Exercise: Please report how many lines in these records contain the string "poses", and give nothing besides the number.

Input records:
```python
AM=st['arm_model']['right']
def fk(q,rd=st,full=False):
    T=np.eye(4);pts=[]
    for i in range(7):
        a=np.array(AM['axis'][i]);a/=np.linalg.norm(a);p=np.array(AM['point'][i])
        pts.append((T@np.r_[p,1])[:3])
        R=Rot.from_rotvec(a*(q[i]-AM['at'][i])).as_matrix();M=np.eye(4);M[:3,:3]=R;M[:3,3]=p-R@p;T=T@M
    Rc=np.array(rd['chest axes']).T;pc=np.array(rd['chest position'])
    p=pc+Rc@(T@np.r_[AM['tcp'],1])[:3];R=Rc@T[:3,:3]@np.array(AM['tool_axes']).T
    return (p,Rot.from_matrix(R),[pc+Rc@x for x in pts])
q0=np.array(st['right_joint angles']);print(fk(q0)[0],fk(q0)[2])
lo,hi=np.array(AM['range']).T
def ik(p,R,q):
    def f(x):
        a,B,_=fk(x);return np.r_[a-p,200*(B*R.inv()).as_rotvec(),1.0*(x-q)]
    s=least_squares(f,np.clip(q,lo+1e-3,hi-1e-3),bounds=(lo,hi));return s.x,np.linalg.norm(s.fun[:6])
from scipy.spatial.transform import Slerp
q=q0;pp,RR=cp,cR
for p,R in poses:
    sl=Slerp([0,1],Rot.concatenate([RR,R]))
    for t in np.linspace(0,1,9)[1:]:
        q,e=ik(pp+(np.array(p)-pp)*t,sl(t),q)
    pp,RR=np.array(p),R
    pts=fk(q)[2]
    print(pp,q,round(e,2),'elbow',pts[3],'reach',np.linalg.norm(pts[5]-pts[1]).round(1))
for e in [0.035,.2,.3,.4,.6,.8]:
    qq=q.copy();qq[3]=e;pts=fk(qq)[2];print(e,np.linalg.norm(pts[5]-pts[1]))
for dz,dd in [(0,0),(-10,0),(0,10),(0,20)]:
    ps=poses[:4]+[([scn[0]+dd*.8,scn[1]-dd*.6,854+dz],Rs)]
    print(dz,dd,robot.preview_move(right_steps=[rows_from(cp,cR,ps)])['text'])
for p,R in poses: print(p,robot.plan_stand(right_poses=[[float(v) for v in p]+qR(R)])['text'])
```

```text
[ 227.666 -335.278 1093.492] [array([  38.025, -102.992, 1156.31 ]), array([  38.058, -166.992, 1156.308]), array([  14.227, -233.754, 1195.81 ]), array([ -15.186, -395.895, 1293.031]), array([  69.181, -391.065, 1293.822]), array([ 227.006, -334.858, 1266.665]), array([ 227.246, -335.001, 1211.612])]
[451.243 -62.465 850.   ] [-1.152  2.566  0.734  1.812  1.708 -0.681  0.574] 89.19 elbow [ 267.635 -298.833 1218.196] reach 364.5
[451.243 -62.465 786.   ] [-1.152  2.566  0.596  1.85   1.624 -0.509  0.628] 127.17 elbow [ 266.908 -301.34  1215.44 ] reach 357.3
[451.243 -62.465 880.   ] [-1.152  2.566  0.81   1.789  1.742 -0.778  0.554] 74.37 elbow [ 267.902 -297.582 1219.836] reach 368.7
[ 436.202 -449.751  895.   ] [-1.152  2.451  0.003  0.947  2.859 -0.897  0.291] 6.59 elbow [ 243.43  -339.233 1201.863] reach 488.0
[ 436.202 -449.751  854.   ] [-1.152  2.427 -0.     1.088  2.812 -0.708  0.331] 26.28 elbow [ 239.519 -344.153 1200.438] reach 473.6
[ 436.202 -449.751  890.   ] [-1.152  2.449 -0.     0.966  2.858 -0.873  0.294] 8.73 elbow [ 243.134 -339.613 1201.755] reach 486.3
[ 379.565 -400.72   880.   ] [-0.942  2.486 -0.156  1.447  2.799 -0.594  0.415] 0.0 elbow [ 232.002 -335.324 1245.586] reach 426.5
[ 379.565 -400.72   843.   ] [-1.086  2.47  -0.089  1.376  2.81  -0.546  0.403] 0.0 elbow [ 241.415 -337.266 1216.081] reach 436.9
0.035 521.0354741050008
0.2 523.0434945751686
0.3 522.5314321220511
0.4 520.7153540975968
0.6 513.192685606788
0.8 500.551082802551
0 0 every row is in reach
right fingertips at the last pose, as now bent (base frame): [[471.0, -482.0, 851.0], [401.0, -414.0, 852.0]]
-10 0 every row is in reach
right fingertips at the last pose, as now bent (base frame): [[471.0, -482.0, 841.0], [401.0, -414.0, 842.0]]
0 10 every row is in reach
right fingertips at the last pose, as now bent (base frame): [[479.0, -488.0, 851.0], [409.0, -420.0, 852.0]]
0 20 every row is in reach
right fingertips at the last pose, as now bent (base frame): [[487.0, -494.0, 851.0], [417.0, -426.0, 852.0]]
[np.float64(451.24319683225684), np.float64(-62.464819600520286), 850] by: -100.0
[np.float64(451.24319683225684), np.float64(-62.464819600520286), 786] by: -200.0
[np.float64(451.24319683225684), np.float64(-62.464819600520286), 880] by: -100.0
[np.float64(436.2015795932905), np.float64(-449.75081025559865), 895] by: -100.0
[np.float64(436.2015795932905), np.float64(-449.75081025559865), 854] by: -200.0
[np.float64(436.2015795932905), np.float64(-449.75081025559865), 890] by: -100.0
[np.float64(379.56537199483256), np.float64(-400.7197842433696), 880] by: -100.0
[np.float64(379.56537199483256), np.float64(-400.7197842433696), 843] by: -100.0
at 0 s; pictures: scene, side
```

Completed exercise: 3